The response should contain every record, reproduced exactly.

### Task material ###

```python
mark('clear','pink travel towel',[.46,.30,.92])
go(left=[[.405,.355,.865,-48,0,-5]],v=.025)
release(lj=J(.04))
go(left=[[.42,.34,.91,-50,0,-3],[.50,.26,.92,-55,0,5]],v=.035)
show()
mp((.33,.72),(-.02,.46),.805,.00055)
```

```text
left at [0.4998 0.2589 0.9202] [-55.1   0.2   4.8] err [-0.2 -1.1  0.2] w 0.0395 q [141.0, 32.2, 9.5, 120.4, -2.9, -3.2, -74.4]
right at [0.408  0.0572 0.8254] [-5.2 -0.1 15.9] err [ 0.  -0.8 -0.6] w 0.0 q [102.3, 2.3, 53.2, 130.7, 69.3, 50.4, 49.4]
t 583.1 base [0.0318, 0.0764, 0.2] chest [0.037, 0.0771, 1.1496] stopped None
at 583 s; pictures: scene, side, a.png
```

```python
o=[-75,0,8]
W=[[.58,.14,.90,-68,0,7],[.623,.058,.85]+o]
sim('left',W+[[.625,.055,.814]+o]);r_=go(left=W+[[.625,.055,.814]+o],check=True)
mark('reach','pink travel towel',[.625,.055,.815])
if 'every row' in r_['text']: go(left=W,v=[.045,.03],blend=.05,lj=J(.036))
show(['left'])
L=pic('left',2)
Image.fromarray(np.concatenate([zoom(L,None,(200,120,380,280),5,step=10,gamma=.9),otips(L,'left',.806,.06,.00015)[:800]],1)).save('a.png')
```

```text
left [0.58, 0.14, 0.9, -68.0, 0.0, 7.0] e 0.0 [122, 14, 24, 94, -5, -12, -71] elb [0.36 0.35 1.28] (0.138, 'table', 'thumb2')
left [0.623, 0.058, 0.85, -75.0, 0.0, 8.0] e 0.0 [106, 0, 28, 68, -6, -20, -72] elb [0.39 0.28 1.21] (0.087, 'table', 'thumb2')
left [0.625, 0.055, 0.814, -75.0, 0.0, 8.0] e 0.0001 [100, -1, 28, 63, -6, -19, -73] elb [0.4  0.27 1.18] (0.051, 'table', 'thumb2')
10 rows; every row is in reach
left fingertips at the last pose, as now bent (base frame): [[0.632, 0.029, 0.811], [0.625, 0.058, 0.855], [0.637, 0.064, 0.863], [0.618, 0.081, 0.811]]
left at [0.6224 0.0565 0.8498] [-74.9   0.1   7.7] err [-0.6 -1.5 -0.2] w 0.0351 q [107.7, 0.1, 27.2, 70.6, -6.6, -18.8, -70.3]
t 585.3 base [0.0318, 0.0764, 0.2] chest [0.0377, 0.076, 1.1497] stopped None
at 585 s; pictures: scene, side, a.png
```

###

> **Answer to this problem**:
```python
mark('clear','pink travel towel',[.46,.30,.92])
go(left=[[.405,.355,.865,-48,0,-5]],v=.025)
release(lj=J(.04))
go(left=[[.42,.34,.91,-50,0,-3],[.50,.26,.92,-55,0,5]],v=.035)
show()
mp((.33,.72),(-.02,.46),.805,.00055)
```

```text
left at [0.4998 0.2589 0.9202] [-55.1   0.2   4.8] err [-0.2 -1.1  0.2] w 0.0395 q [141.0, 32.2, 9.5, 120.4, -2.9, -3.2, -74.4]
right at [0.408  0.0572 0.8254] [-5.2 -0.1 15.9] err [ 0.  -0.8 -0.6] w 0.0 q [102.3, 2.3, 53.2, 130.7, 69.3, 50.4, 49.4]
t 583.1 base [0.0318, 0.0764, 0.2] chest [0.037, 0.0771, 1.1496] stopped None
at 583 s; pictures: scene, side, a.png
```

```python
o=[-75,0,8]
W=[[.58,.14,.90,-68,0,7],[.623,.058,.85]+o]
sim('left',W+[[.625,.055,.814]+o]);r_=go(left=W+[[.625,.055,.814]+o],check=True)
mark('reach','pink travel towel',[.625,.055,.815])
if 'every row' in r_['text']: go(left=W,v=[.045,.03],blend=.05,lj=J(.036))
show(['left'])
L=pic('left',2)
Image.fromarray(np.concatenate([zoom(L,None,(200,120,380,280),5,step=10,gamma=.9),otips(L,'left',.806,.06,.00015)[:800]],1)).save('a.png')
```

```text
left [0.58, 0.14, 0.9, -68.0, 0.0, 7.0] e 0.0 [122, 14, 24, 94, -5, -12, -71] elb [0.36 0.35 1.28] (0.138, 'table', 'thumb2')
left [0.623, 0.058, 0.85, -75.0, 0.0, 8.0] e 0.0 [106, 0, 28, 68, -6, -20, -72] elb [0.39 0.28 1.21] (0.087, 'table', 'thumb2')
left [0.625, 0.055, 0.814, -75.0, 0.0, 8.0] e 0.0001 [100, -1, 28, 63, -6, -19, -73] elb [0.4  0.27 1.18] (0.051, 'table', 'thumb2')
10 rows; every row is in reach
left fingertips at the last pose, as now bent (base frame): [[0.632, 0.029, 0.811], [0.625, 0.058, 0.855], [0.637, 0.064, 0.863], [0.618, 0.081, 0.811]]
left at [0.6224 0.0565 0.8498] [-74.9   0.1   7.7] err [-0.6 -1.5 -0.2] w 0.0351 q [107.7, 0.1, 27.2, 70.6, -6.6, -18.8, -70.3]
t 585.3 base [0.0318, 0.0764, 0.2] chest [0.0377, 0.076, 1.1497] stopped None
at 585 s; pictures: scene, side, a.png
```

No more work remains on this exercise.